This is the first mention I have heard of PRIVATE Immigration Detention Centers. That means profit-driven enterprises and that means more aggressive activity by Border Patrol and INS to bring in more inmates. That trend in our prisons has already increased the incidence in US courts’ of the unthinkable imprisonment of people (poor people) for the inability to pay fines, and arrests for things like a broken tail light, in other words, virtual “debtors’ prison” not merely sanctioned, but enabled by the courts, which has long been outlawed but still squeaks by because it is not CALLED debtors’ prison. Poverty means a great deal more than the simple inability to pay for housing and food. Thank goodness we do have an active social services system in this country, but yet there are probably as many as several million people living on the street including whole families. Let us not allow such an increase in our INJUSTICE system as these detention centers.

Other key changes are -- $15.00 indexed minimum wage, right to join a union no matter where the person is employed, expanding rather than diminishing Social Security, universal health care available as a right, limits in the options currently available to executives at financial institutions, illegal and unfair financial links between Wall Street and the government, basic banking services through the Postal Service, preventing corporations from offshoring profit into accounts not subject to the US IRS and using the tax income from that on infrastructure repair and job creation, DNC work to end the death penalty. TheHill stresses that Sanders didn’t win some others, but as we know Sanders isn’t ready to give up the fight. Some think that Sanders is just stubborn and self-centered, but it’s clear to me that if he gives up now and endorses Clinton he will lose all leverage. He’s too smart and too dedicated to do that. At first the fight resembled a marathon or a horse race, but now it’s more like poker. At any rate, he’s still a contender, and I’m behind him.

The following article has just come out. It covers most of the same material, but has some more detail in it. Read through it also.


http://www.nbcnews.com/politics/2016-election/democrats-take-step-left-new-platform-n602791

POLITICS JUL 1 2016, 6:51 PM ET
Democrats Take a Step Left With New Party Platform
by ALEX SEITZ-WALD


Democrats are considering approving what is almost certainly the most progressive platform in the party's history, though supporters of Bernie Sanders are still not satisfied with provisions on trade and other issues.

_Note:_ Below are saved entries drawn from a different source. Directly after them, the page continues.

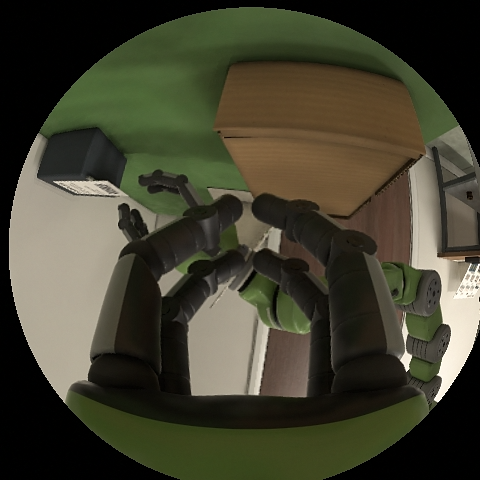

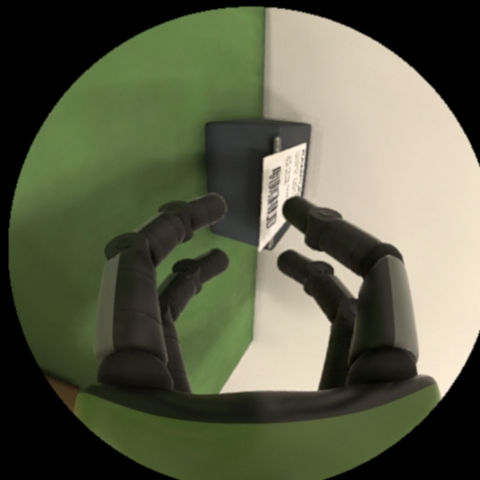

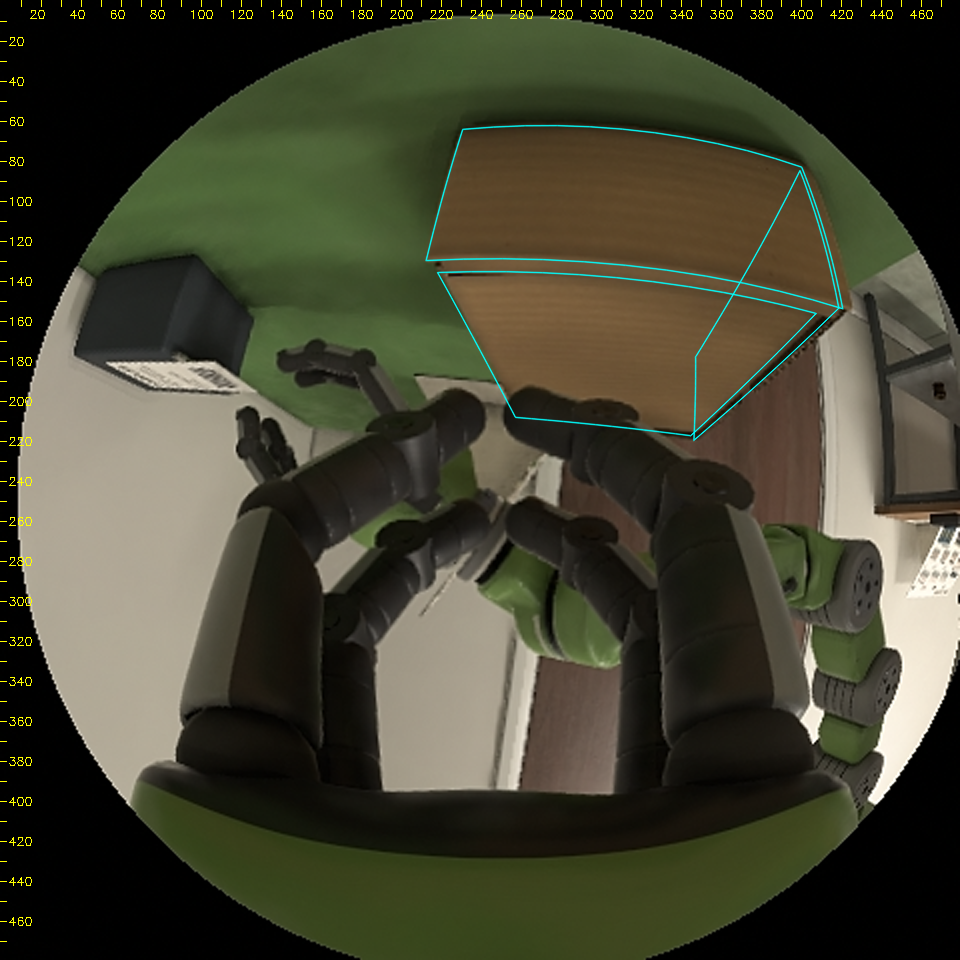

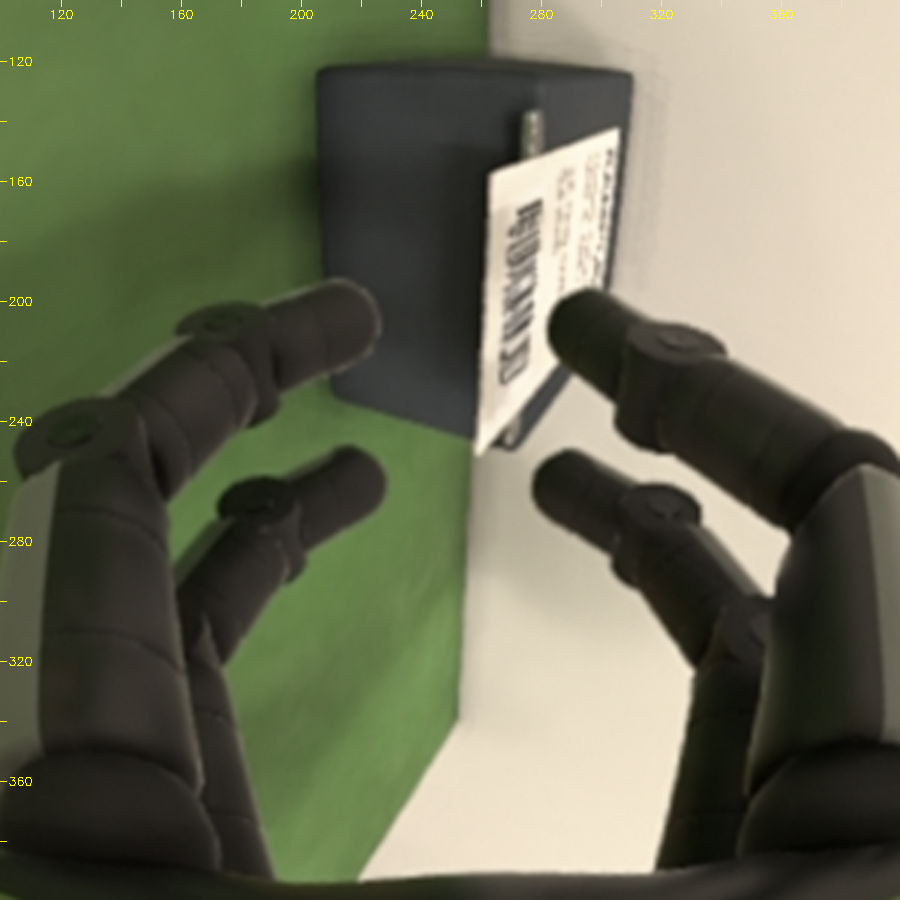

A draft of the platform, obtained by NBC News, was approved by a 15-member subcommittee and sent Friday to members of the full platform committee. The full committee will have a chance to make changes before sending it to the an up-or-down vote by the entire Democratic National Convention later this month in Philadelphia.

The draft includes many of the provisions sought by Sanders and his allies on the minimum wage, death penalty and more. But it lacks concessions they sought on climate, trade and healthcare.

Related: Democrats Urged to Make Immigration a Priority in Platform

"This draft touches on the many pressing issues facing Americans and includes new language on economic inequality and the minimum wage, Wall Street reform, reproductive health, criminal justice reform, and voting rights, among many other topics," Democratic National Committee Chair Debbie Wasserman Schultz said in a memo to platform committee draft members.

The draft platform states Americans should earn $15 per hour and have a right to join a union, and it supports a so-called "model employer executive order" to raise standards for federal government contractors.

It calls for the complete abolishment of the death penalty, stating, "It has no place in the United States of America."

PlayA new focus for Bernie Sanders Facebook Twitter Google Plus Embed
A new focus for Bernie Sanders 7:33

On Wall Street, the platform lays out a number of reforms proposed by Clinton, Sanders and other Democrats, and states the party "will not hesitate to use and expand existing authorities as well as empower regulators to downsize or break apart financial institutions," it states.

The platform adopts Elizabeth Warren's mantra that "personnel is policy" to promise, "We will nominate and appoint regulators and officials who are not beholden to the industries they regulate."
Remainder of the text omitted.